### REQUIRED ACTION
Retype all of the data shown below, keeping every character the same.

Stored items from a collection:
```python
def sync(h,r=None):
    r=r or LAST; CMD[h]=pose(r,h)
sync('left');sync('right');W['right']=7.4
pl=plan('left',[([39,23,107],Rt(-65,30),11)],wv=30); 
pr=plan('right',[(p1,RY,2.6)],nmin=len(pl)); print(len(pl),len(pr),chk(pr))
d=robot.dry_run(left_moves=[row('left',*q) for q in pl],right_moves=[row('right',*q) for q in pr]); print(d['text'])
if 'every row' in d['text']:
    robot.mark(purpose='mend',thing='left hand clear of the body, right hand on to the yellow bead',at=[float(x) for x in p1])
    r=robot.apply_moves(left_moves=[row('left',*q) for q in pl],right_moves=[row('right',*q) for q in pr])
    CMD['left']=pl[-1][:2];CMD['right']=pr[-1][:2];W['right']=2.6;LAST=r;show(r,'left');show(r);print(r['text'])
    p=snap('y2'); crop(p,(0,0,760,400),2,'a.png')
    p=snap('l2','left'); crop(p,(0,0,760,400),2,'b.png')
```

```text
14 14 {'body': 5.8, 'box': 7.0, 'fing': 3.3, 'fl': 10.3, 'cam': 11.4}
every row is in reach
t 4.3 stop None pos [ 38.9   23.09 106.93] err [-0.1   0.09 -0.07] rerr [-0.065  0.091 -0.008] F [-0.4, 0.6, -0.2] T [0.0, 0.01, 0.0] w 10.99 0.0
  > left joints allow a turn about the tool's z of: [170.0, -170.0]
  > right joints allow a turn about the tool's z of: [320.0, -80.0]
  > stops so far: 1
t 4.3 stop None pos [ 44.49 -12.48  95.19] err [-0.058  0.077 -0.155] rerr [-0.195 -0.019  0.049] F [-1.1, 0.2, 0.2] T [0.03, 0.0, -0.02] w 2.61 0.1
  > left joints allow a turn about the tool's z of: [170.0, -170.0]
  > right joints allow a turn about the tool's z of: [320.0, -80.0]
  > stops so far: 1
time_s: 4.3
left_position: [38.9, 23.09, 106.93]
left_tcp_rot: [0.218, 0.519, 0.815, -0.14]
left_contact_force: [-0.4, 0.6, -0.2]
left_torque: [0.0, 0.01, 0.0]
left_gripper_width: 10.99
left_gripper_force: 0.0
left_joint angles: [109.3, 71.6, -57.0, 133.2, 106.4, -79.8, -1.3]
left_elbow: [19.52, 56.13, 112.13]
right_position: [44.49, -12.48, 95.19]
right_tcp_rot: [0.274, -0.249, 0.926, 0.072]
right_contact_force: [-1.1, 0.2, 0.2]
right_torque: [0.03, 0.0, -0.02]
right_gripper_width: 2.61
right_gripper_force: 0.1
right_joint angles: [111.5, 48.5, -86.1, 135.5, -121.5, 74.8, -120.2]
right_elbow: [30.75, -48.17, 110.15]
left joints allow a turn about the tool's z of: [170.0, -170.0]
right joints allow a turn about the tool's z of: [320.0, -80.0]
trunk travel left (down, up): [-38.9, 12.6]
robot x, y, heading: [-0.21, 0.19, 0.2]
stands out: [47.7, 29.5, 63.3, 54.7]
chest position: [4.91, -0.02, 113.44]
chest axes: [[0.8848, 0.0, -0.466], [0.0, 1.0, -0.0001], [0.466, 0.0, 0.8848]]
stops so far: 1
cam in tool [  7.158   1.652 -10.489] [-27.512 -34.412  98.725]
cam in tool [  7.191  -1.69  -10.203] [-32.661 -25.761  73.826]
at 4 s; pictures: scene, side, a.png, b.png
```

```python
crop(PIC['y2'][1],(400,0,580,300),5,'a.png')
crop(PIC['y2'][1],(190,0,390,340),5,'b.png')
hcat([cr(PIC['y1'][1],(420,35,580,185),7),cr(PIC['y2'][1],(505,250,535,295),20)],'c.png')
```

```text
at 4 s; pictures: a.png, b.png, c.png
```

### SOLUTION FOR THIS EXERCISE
```python
def sync(h,r=None):
    r=r or LAST; CMD[h]=pose(r,h)
sync('left');sync('right');W['right']=7.4
pl=plan('left',[([39,23,107],Rt(-65,30),11)],wv=30); 
pr=plan('right',[(p1,RY,2.6)],nmin=len(pl)); print(len(pl),len(pr),chk(pr))
d=robot.dry_run(left_moves=[row('left',*q) for q in pl],right_moves=[row('right',*q) for q in pr]); print(d['text'])
if 'every row' in d['text']:
    robot.mark(purpose='mend',thing='left hand clear of the body, right hand on to the yellow bead',at=[float(x) for x in p1])
    r=robot.apply_moves(left_moves=[row('left',*q) for q in pl],right_moves=[row('right',*q) for q in pr])
    CMD['left']=pl[-1][:2];CMD['right']=pr[-1][:2];W['right']=2.6;LAST=r;show(r,'left');show(r);print(r['text'])
    p=snap('y2'); crop(p,(0,0,760,400),2,'a.png')
    p=snap('l2','left'); crop(p,(0,0,760,400),2,'b.png')
```

```text
14 14 {'body': 5.8, 'box': 7.0, 'fing': 3.3, 'fl': 10.3, 'cam': 11.4}
every row is in reach
t 4.3 stop None pos [ 38.9   23.09 106.93] err [-0.1   0.09 -0.07] rerr [-0.065  0.091 -0.008] F [-0.4, 0.6, -0.2] T [0.0, 0.01, 0.0] w 10.99 0.0
  > left joints allow a turn about the tool's z of: [170.0, -170.0]
  > right joints allow a turn about the tool's z of: [320.0, -80.0]
  > stops so far: 1
t 4.3 stop None pos [ 44.49 -12.48  95.19] err [-0.058  0.077 -0.155] rerr [-0.195 -0.019  0.049] F [-1.1, 0.2, 0.2] T [0.03, 0.0, -0.02] w 2.61 0.1
  > left joints allow a turn about the tool's z of: [170.0, -170.0]
  > right joints allow a turn about the tool's z of: [320.0, -80.0]
  > stops so far: 1
time_s: 4.3
left_position: [38.9, 23.09, 106.93]
left_tcp_rot: [0.218, 0.519, 0.815, -0.14]
left_contact_force: [-0.4, 0.6, -0.2]
left_torque: [0.0, 0.01, 0.0]
left_gripper_width: 10.99
left_gripper_force: 0.0
left_joint angles: [109.3, 71.6, -57.0, 133.2, 106.4, -79.8, -1.3]
left_elbow: [19.52, 56.13, 112.13]
right_position: [44.49, -12.48, 95.19]
right_tcp_rot: [0.274, -0.249, 0.926, 0.072]
right_contact_force: [-1.1, 0.2, 0.2]
right_torque: [0.03, 0.0, -0.02]
right_gripper_width: 2.61
right_gripper_force: 0.1
right_joint angles: [111.5, 48.5, -86.1, 135.5, -121.5, 74.8, -120.2]
right_elbow: [30.75, -48.17, 110.15]
left joints allow a turn about the tool's z of: [170.0, -170.0]
right joints allow a turn about the tool's z of: [320.0, -80.0]
trunk travel left (down, up): [-38.9, 12.6]
robot x, y, heading: [-0.21, 0.19, 0.2]
stands out: [47.7, 29.5, 63.3, 54.7]
chest position: [4.91, -0.02, 113.44]
chest axes: [[0.8848, 0.0, -0.466], [0.0, 1.0, -0.0001], [0.466, 0.0, 0.8848]]
stops so far: 1
cam in tool [  7.158   1.652 -10.489] [-27.512 -34.412  98.725]
cam in tool [  7.191  -1.69  -10.203] [-32.661 -25.761  73.826]
at 4 s; pictures: scene, side, a.png, b.png
```

```python
crop(PIC['y2'][1],(400,0,580,300),5,'a.png')
crop(PIC['y2'][1],(190,0,390,340),5,'b.png')
hcat([cr(PIC['y1'][1],(420,35,580,185),7),cr(PIC['y2'][1],(505,250,535,295),20)],'c.png')
```

```text
at 4 s; pictures: a.png, b.png, c.png
```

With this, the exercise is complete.